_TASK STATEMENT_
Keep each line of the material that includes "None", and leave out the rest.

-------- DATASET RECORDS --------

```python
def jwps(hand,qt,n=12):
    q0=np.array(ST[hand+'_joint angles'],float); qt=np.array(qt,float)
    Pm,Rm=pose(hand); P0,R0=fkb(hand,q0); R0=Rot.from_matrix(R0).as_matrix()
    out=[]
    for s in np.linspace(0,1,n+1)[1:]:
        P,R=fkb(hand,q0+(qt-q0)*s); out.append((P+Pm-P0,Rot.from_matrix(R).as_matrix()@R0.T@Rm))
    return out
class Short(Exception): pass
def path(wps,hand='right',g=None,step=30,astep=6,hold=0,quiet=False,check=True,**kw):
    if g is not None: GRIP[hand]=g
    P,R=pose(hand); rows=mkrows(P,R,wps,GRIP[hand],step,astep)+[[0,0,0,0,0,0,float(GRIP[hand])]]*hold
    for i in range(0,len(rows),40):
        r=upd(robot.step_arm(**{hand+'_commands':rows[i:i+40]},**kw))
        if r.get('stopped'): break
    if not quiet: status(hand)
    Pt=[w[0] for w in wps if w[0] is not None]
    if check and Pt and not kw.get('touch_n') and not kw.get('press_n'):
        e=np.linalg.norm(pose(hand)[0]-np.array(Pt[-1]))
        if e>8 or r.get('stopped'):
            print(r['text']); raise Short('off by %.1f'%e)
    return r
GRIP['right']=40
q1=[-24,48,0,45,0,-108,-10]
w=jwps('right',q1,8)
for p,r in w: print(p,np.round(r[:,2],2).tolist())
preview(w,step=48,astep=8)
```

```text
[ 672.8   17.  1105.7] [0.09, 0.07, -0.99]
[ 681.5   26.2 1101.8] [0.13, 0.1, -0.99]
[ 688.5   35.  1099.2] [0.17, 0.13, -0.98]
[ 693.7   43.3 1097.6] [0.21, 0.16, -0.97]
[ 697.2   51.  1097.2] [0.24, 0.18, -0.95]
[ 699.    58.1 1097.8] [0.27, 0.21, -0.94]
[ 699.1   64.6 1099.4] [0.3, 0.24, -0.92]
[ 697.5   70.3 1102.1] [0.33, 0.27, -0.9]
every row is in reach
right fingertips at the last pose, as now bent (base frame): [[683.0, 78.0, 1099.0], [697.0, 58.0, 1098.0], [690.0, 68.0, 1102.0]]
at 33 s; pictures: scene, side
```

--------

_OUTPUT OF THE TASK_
def path(wps,hand='right',g=None,step=30,astep=6,hold=0,quiet=False,check=True,**kw):
    if g is not None: GRIP[hand]=g
    Pt=[w[0] for w in wps if w[0] is not None]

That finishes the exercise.